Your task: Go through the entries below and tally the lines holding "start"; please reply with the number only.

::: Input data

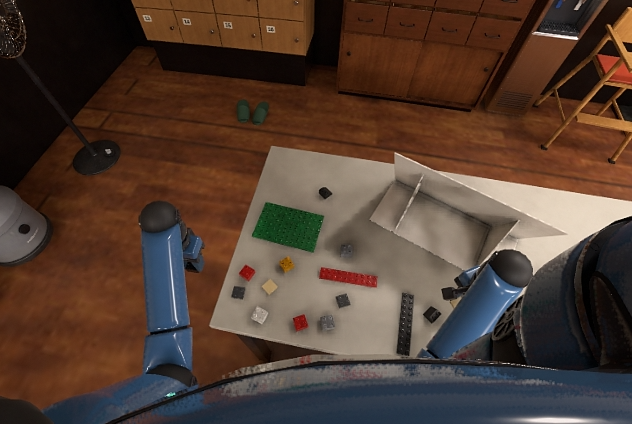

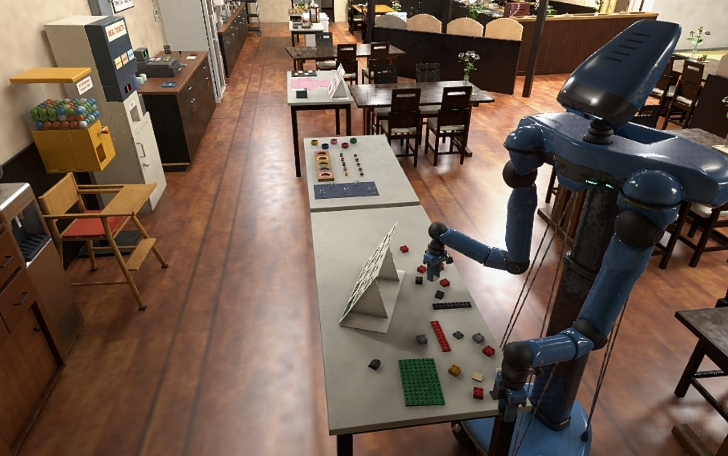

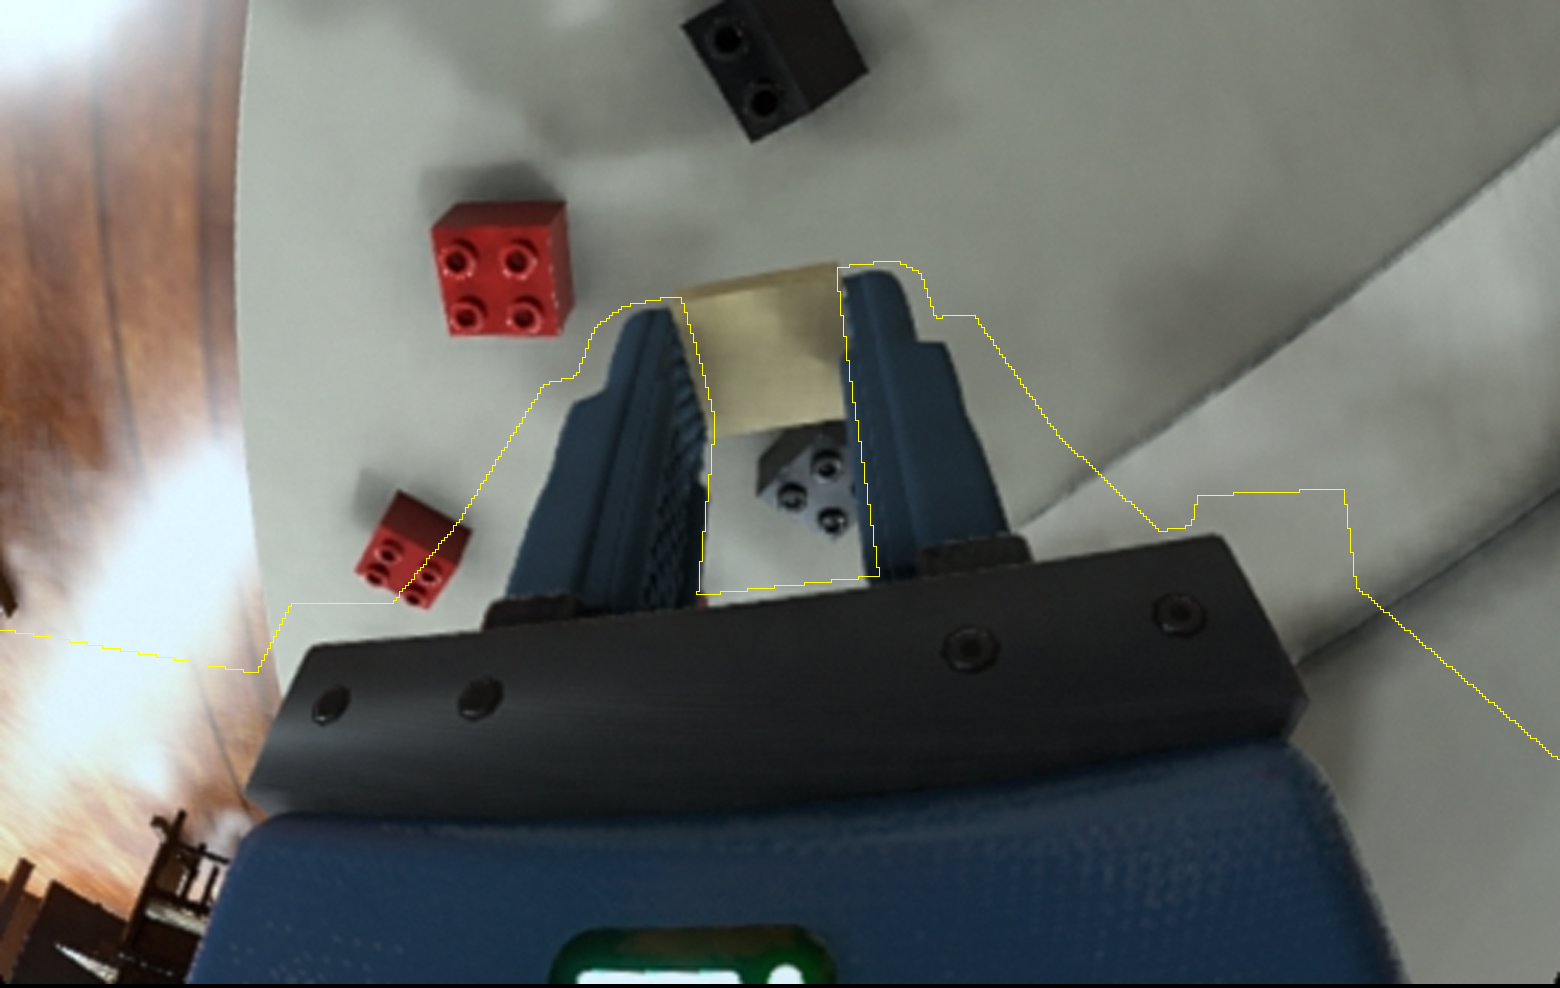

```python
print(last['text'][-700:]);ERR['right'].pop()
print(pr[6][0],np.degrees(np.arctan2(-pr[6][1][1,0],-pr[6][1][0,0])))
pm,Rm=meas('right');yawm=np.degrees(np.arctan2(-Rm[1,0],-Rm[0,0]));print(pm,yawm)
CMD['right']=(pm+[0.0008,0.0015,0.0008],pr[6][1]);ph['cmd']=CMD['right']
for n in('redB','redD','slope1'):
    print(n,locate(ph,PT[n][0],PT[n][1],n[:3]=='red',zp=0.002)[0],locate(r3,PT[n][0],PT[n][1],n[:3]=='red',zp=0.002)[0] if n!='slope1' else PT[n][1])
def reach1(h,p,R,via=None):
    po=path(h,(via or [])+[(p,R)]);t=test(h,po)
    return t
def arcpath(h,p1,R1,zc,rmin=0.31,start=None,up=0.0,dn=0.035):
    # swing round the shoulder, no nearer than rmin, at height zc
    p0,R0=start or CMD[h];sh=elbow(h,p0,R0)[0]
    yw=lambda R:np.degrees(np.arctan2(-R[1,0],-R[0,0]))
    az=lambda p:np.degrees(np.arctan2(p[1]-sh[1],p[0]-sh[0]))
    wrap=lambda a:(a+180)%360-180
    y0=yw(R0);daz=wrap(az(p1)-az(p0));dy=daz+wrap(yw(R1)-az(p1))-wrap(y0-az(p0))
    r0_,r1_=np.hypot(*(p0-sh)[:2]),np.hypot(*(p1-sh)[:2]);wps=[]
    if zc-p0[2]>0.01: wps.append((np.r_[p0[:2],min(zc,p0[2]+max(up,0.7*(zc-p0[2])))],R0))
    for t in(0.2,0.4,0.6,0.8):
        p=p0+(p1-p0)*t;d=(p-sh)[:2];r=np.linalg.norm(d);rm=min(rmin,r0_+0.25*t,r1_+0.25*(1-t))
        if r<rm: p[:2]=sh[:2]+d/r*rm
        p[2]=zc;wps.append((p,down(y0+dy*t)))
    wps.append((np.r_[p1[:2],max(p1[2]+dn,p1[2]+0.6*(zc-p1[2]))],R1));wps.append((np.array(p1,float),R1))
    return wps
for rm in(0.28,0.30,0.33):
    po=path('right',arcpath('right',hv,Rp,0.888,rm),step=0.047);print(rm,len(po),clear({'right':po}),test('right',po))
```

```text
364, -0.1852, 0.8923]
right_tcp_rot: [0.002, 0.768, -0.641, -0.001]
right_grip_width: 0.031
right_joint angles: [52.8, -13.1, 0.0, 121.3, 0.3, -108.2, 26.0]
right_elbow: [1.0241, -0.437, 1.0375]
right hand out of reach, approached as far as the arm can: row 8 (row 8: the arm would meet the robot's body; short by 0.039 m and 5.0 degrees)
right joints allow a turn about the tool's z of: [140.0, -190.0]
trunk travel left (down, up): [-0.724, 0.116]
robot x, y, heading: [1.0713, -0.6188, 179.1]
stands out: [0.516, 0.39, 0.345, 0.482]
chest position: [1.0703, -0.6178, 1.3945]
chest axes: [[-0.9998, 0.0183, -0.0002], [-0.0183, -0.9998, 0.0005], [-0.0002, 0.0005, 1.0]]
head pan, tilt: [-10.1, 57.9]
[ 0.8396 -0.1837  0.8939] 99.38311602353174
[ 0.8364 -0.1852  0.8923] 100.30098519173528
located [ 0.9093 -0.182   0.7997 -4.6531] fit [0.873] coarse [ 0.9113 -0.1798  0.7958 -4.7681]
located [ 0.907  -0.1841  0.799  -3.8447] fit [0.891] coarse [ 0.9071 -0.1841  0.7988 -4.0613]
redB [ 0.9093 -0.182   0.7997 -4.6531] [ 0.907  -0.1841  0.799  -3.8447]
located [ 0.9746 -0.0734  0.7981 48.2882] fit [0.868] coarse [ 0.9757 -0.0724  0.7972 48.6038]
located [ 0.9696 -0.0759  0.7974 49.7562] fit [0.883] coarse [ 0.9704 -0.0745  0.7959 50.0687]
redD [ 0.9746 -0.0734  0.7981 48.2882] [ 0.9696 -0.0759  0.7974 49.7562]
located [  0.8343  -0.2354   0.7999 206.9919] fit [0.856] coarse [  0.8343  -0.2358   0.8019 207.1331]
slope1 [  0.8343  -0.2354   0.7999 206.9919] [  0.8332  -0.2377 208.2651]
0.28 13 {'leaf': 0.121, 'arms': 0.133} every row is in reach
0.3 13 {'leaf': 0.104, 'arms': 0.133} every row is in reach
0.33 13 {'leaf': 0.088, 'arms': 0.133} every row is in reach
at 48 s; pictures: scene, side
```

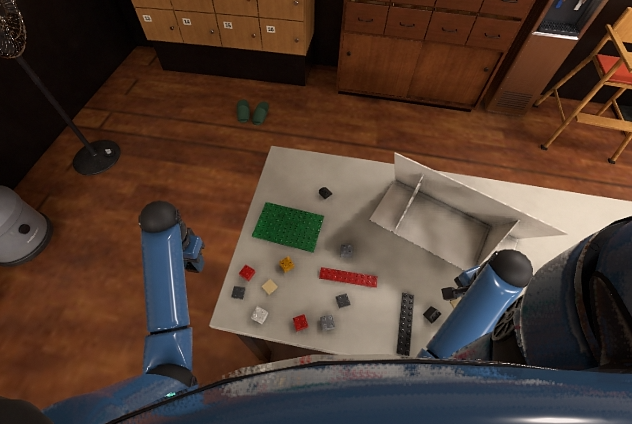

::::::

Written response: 2